Patricia Durán Carrasco
El reposicionamiento de fármacos es clave para llevar a cabo una estrategia terapéutica para las enfermedades raras. Sin embargo, actualmente existen múltiples barreras que impiden que muchos fármacos huérfanos consigan llegar al mercado. Esta es una de las conclusiones de la I Jornada de Reposicionamiento de Fármacos, organizada por Centro de Investigación Biomédica en Red Enfermedades Raras (Ciberer) y Centro de Investigación Biomédica en Red Enfermedades Neurodegenerativas (Ciberned), que se ha celebrado este miércoles en el Instituto de Salud Carlos III (ISCIII).
En el discurso inaugural, José María Millán, director científico Ciberer, ha comentado que “el objetivo de esta jornada es compartir experiencias, identificar barreras, promocionar herramientas, facilitar la conexión entre investigadores y agentes de reposicionamiento; y fomentar la colaboración y la transferencia de conocimiento en este ámbito”.

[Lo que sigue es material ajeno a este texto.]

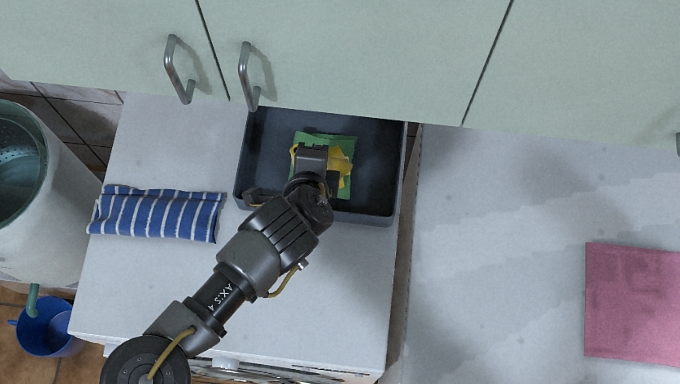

A pesar de que el reposicionamiento de fármacos beneficiaría a pacientes con enfermedades raras, todavía siguen existiendo obstáculos para su lanzamiento al mercado
En palabras de Juan Luque, coordinador de la Plataforma Desarrollo Tecnológico Ciber, existen dos problemas principales para el desarrollo de los proyectos de reposicionamiento de fármacos. Por un lado, el retorno de la inversión. Antes de invertir en un medicamento huérfano, la industria farmacéutica analiza cuál será el retorno económico. Este análisis se ve condicionado por la percepción que se tiene sobre los proyectos de reposicionamiento de fármacos que, en muchas ocasiones, son considerados como no innovadores, una idea que frena la salida al mercado de esta medicación.

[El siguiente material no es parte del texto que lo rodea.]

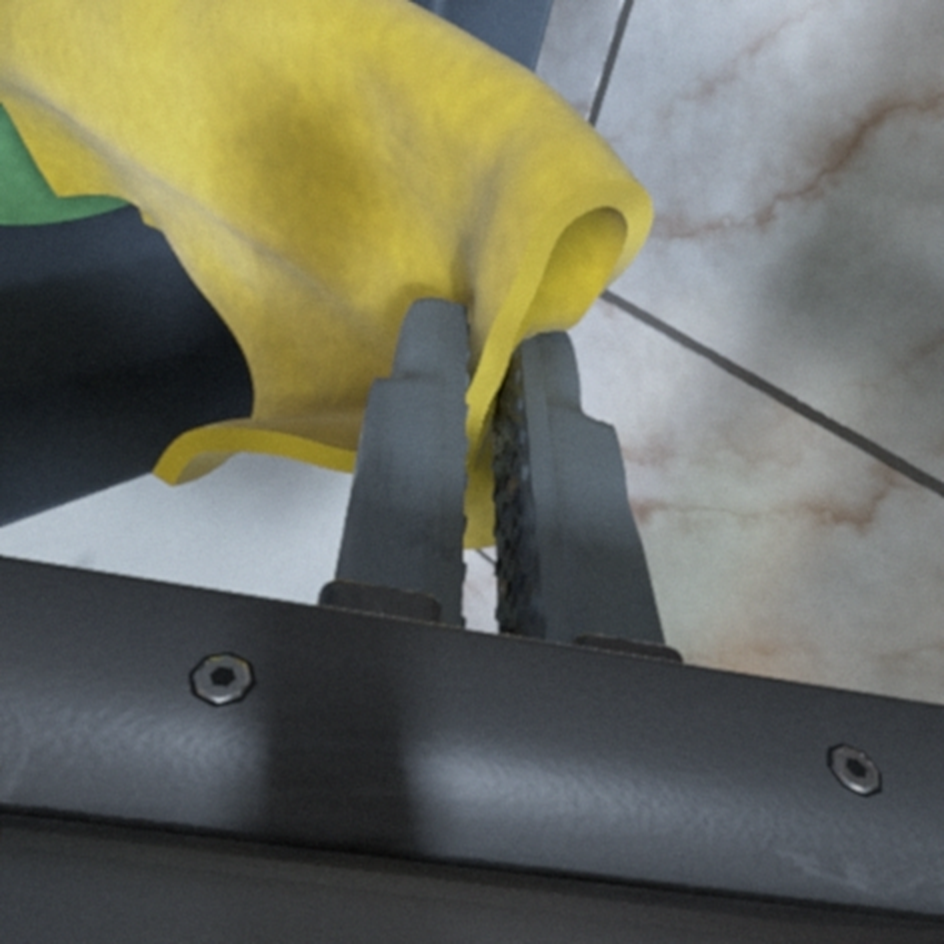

El segundo reto es la falta de know-how y el escalado hasta la autorización. El personal encargado del desarrollo para la autorización “no está interesado trabajar en este tipo de proyectos debido a la complejidad de la legislación vigente”, ha comentado Luque, que ha resaltado que “solo nos quedan los ensayos clínicos independientes con uso off-label”. Respecto a las licencias, los ponentes han considerado que son muy escasas, ya que solo existen dos licencias y una negociación, complicando aún más que un tratamiento para enfermedades raras llegue al paciente.
A pesar de ello, los proyectos de reposicionamiento de fármacos pueden lanzar un producto sin patente para agilizar su uso, ya que las agencias regulatorias ofrecen un tipo de protección de entre 7 y 10 años para poder comercializarlo, como ha explicado Raúl Insa, fundador de SOM Biotech. Para aquellas instituciones académicas o pequeñas empresas que no tengan recursos y quieran saber los pasos para patentar un fármaco, Insa ha recordado que existe la herramienta Repurposing Pilot Project, desarrollada por la Agencia Europea del Medicamento (EMA), que ayuda a conectar el descubrimiento académico con la producción regulatoria.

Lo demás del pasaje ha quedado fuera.